Directed by John Lee Hancock, the film begins with Sam Houston (Dennis Quaid), surrounded by men with mutton chops, drinking whiskey and toasting, “To Texas!” In a matter of minutes, Davy Crockett (the truly inspiring Billy Bob Thornton) and Jim Bowie (the creepy Jason Patric), of Bowie Knife fame, are all slugging back drinks and burying their internal pain over dead wives and personal identities.

It’s a testament to Thornton that he can pull off lines like, “I’m just Davy from Tennessee, not the man in the coonskin cap played on the stage.”

So Bowie, Crockett and an uptight young Lt. Col. named Travis (Patrick Wilson) arrive at the Alamo and marvel at the former Catholic mission’s statue of St. Francis of Assisi, whom we are told had the gifts of prophecy and inspiration.

This is where the film could have dipped its toe into the actual truths and ironies of warfare or even – dare a non-documentary film do so – draw parallels to the war the United State is in now. But this is a film directed by the same guy who did “The Rookie.”

In the Hollywood vein of pleasing us Midwestern folk, who only see films that reassure us what we believe is right, the film attempts to tell the story of seemingly everyone who stepped foot near the Alamo.

Bowie, played with a surly intensity and a husky Don Corleone-by-way-of-Dallas accent, holds the pain deep inside for the sake of the Alamo, only to get typhoid fever at the start of the battle. Bowie’s dead wife and his indentured servant get a subplot. Patric is such a creep he makes Thornton look wholesome.

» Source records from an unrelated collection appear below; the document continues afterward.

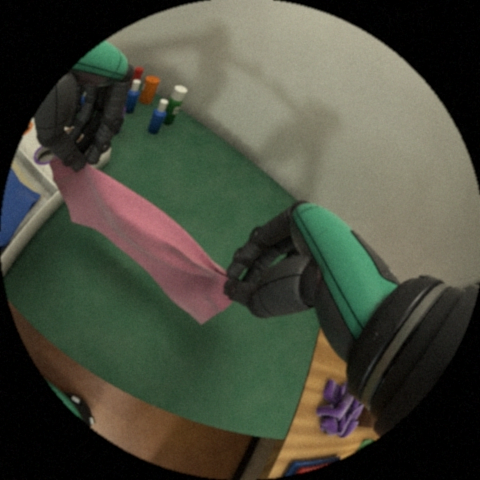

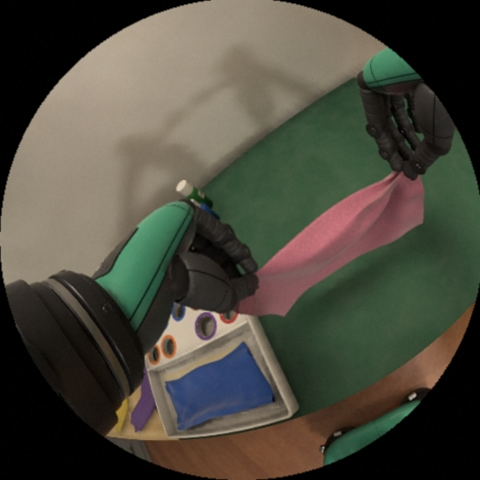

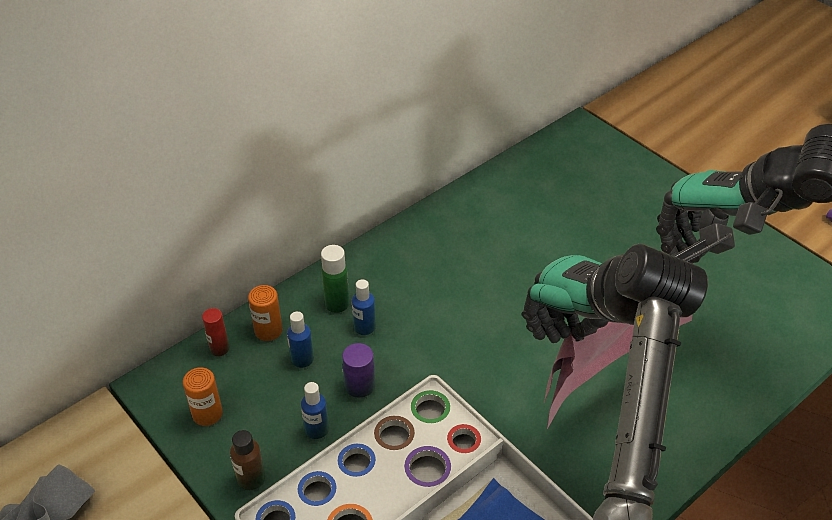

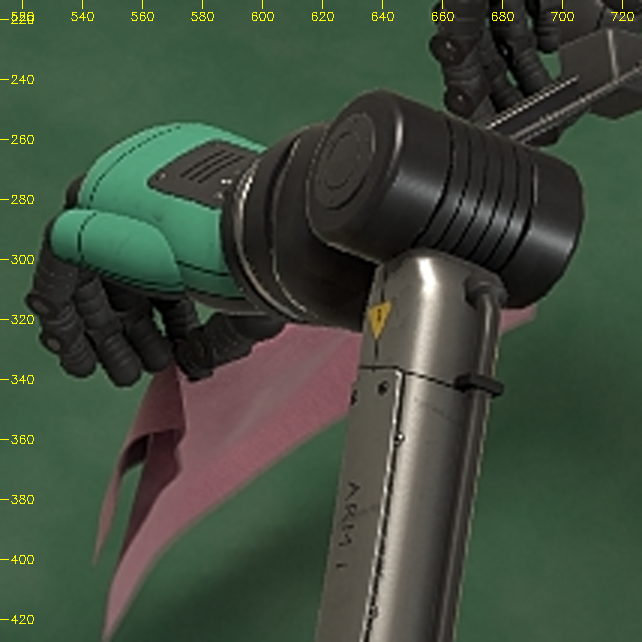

Thornton gives his character believable humility and self-knowledge. He is the true leader in the film and doesn’t have to resort to Houston’s vacant cheerleading and smirky fearmongering. Crockett rallies the troops, reveals his fears, shoots the gold shoulder pad right off the evil General Santa Ana, looks deep into the eyes of a dying enemy soldier and plays the violin.

Quaid as Houston is a leader who knows better than everyone else and spouts iconic phrases worthy of history books as if he’d just heard them in the tavern.

“As goes the Alamo, so goes Texas,” Houston shouts to men unsure whether to support sending troops to the fort. The movie showed us one relevant thing: Don’t mess with Texas.